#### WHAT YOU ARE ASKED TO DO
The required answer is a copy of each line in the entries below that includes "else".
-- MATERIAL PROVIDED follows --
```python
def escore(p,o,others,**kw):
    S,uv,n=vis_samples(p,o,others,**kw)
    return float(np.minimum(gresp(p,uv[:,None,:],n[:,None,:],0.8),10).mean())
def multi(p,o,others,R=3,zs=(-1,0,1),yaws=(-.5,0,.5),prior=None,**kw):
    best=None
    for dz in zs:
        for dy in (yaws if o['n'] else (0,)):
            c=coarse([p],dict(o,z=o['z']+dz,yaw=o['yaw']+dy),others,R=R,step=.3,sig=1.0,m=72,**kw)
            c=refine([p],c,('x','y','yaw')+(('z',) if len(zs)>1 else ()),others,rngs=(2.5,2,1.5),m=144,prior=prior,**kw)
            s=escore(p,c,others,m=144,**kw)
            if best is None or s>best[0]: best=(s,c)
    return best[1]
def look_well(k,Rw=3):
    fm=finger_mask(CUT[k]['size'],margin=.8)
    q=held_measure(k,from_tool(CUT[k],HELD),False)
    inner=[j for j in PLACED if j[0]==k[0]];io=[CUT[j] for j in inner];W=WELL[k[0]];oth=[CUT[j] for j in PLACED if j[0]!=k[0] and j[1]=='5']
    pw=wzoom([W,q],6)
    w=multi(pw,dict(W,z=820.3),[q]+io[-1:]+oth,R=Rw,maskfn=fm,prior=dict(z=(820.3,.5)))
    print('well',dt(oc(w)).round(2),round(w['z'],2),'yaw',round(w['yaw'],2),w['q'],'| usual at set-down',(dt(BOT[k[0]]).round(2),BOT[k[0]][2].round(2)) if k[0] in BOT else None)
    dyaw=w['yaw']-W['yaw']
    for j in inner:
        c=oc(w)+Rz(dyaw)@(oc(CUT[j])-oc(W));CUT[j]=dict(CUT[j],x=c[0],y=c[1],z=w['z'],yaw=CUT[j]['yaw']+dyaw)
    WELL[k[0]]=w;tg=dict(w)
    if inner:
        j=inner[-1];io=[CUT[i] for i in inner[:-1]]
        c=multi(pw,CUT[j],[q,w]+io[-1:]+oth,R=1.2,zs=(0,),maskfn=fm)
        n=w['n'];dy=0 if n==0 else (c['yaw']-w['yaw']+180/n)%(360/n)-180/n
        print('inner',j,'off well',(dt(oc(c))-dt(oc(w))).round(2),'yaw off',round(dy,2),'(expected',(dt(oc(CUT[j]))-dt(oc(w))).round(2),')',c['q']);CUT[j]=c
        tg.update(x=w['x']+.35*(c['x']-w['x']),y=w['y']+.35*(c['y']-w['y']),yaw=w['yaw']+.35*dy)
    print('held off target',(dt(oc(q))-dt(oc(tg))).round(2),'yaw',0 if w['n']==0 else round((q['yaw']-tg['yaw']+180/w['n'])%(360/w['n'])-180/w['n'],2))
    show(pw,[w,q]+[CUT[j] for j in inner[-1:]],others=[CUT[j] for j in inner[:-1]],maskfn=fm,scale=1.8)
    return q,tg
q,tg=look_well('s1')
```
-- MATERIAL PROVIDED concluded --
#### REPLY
        for dy in (yaws if o['n'] else (0,)):
            c=refine([p],c,('x','y','yaw')+(('z',) if len(zs)>1 else ()),others,rngs=(2.5,2,1.5),m=144,prior=prior,**kw)
    print('well',dt(oc(w)).round(2),round(w['z'],2),'yaw',round(w['yaw'],2),w['q'],'| usual at set-down',(dt(BOT[k[0]]).round(2),BOT[k[0]][2].round(2)) if k[0] in BOT else None)
        n=w['n'];dy=0 if n==0 else (c['yaw']-w['yaw']+180/n)%(360/n)-180/n
    print('held off target',(dt(oc(q))-dt(oc(tg))).round(2),'yaw',0 if w['n']==0 else round((q['yaw']-tg['yaw']+180/w['n'])%(360/w['n'])-180/w['n'],2))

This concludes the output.